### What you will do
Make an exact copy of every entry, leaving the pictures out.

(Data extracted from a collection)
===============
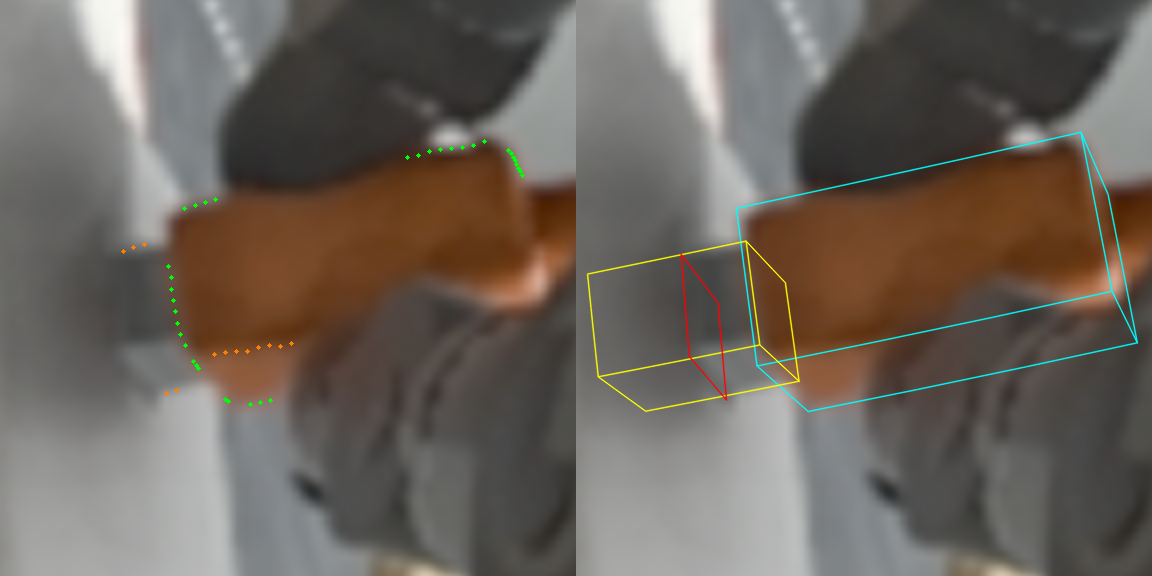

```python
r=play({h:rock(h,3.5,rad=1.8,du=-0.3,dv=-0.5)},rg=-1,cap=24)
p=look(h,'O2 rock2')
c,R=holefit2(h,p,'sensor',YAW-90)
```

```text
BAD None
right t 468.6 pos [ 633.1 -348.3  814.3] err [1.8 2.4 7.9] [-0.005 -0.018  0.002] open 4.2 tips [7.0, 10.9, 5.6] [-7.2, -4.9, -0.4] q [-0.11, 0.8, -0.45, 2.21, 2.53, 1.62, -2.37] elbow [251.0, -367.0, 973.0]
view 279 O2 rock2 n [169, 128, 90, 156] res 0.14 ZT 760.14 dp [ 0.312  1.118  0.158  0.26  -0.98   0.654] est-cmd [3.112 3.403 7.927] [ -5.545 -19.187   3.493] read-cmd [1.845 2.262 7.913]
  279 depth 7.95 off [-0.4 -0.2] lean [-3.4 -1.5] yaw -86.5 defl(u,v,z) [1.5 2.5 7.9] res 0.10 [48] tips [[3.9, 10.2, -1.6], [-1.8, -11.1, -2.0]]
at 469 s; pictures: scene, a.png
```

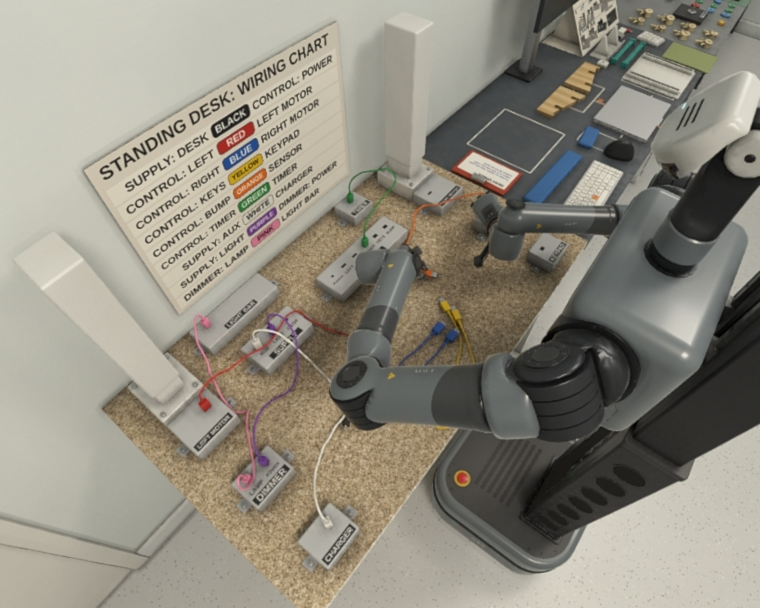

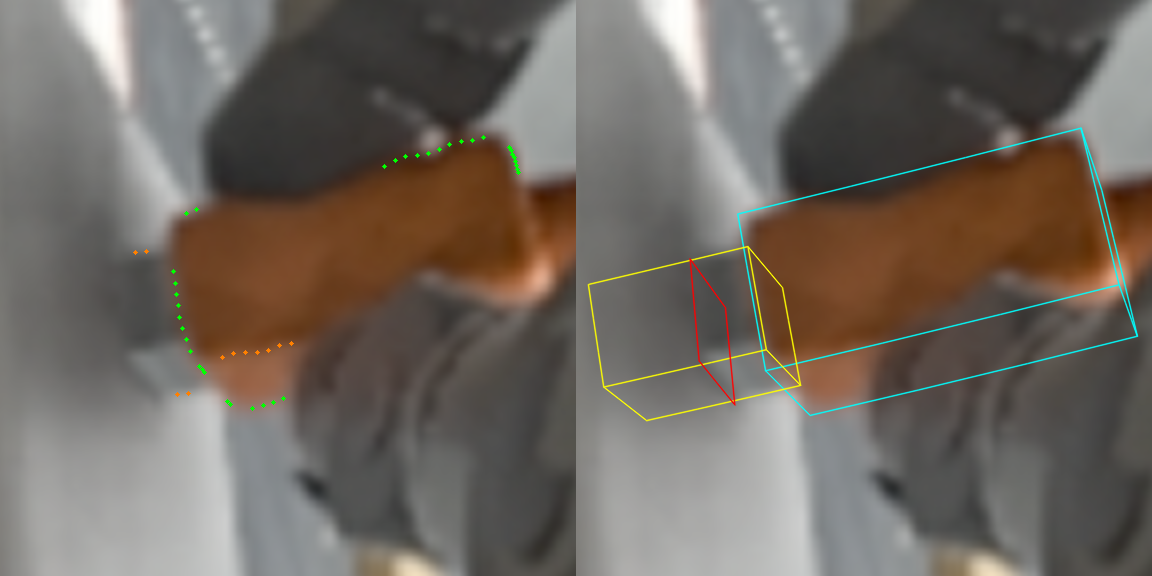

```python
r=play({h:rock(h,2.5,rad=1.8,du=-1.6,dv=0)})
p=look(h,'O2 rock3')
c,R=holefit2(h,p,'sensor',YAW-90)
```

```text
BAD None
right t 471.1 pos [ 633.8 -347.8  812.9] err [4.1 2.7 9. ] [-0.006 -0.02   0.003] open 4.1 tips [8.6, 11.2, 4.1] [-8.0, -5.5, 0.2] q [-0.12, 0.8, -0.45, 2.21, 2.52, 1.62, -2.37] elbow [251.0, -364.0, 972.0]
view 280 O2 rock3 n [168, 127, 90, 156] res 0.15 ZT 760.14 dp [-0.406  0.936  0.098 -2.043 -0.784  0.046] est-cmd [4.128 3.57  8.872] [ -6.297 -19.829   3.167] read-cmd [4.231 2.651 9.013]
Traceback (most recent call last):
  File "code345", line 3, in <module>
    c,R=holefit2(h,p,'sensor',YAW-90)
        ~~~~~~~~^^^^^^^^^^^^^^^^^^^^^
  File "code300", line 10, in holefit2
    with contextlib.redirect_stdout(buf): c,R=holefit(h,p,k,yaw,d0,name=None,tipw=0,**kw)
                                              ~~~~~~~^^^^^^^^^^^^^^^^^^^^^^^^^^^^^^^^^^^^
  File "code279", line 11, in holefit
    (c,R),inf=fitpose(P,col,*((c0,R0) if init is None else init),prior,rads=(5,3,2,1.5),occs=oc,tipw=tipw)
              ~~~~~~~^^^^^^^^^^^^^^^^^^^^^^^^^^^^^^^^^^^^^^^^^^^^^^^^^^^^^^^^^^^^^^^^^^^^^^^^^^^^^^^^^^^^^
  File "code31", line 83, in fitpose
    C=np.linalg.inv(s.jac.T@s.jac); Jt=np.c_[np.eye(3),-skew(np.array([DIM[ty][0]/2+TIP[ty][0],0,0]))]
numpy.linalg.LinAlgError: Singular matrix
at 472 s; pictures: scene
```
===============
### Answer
```python
r=play({h:rock(h,3.5,rad=1.8,du=-0.3,dv=-0.5)},rg=-1,cap=24)
p=look(h,'O2 rock2')
c,R=holefit2(h,p,'sensor',YAW-90)
```

```text
BAD None
right t 468.6 pos [ 633.1 -348.3  814.3] err [1.8 2.4 7.9] [-0.005 -0.018  0.002] open 4.2 tips [7.0, 10.9, 5.6] [-7.2, -4.9, -0.4] q [-0.11, 0.8, -0.45, 2.21, 2.53, 1.62, -2.37] elbow [251.0, -367.0, 973.0]
view 279 O2 rock2 n [169, 128, 90, 156] res 0.14 ZT 760.14 dp [ 0.312  1.118  0.158  0.26  -0.98   0.654] est-cmd [3.112 3.403 7.927] [ -5.545 -19.187   3.493] read-cmd [1.845 2.262 7.913]
  279 depth 7.95 off [-0.4 -0.2] lean [-3.4 -1.5] yaw -86.5 defl(u,v,z) [1.5 2.5 7.9] res 0.10 [48] tips [[3.9, 10.2, -1.6], [-1.8, -11.1, -2.0]]
at 469 s; pictures: scene, a.png
```



```python
r=play({h:rock(h,2.5,rad=1.8,du=-1.6,dv=0)})
p=look(h,'O2 rock3')
c,R=holefit2(h,p,'sensor',YAW-90)
```

```text
BAD None
right t 471.1 pos [ 633.8 -347.8  812.9] err [4.1 2.7 9. ] [-0.006 -0.02   0.003] open 4.1 tips [8.6, 11.2, 4.1] [-8.0, -5.5, 0.2] q [-0.12, 0.8, -0.45, 2.21, 2.52, 1.62, -2.37] elbow [251.0, -364.0, 972.0]
view 280 O2 rock3 n [168, 127, 90, 156] res 0.15 ZT 760.14 dp [-0.406  0.936  0.098 -2.043 -0.784  0.046] est-cmd [4.128 3.57  8.872] [ -6.297 -19.829   3.167] read-cmd [4.231 2.651 9.013]
Traceback (most recent call last):
  File "code345", line 3, in <module>
    c,R=holefit2(h,p,'sensor',YAW-90)
        ~~~~~~~~^^^^^^^^^^^^^^^^^^^^^
  File "code300", line 10, in holefit2
    with contextlib.redirect_stdout(buf): c,R=holefit(h,p,k,yaw,d0,name=None,tipw=0,**kw)
                                              ~~~~~~~^^^^^^^^^^^^^^^^^^^^^^^^^^^^^^^^^^^^
  File "code279", line 11, in holefit
    (c,R),inf=fitpose(P,col,*((c0,R0) if init is None else init),prior,rads=(5,3,2,1.5),occs=oc,tipw=tipw)
              ~~~~~~~^^^^^^^^^^^^^^^^^^^^^^^^^^^^^^^^^^^^^^^^^^^^^^^^^^^^^^^^^^^^^^^^^^^^^^^^^^^^^^^^^^^^^
  File "code31", line 83, in fitpose
    C=np.linalg.inv(s.jac.T@s.jac); Jt=np.c_[np.eye(3),-skew(np.array([DIM[ty][0]/2+TIP[ty][0],0,0]))]
numpy.linalg.LinAlgError: Singular matrix
at 472 s; pictures: scene
```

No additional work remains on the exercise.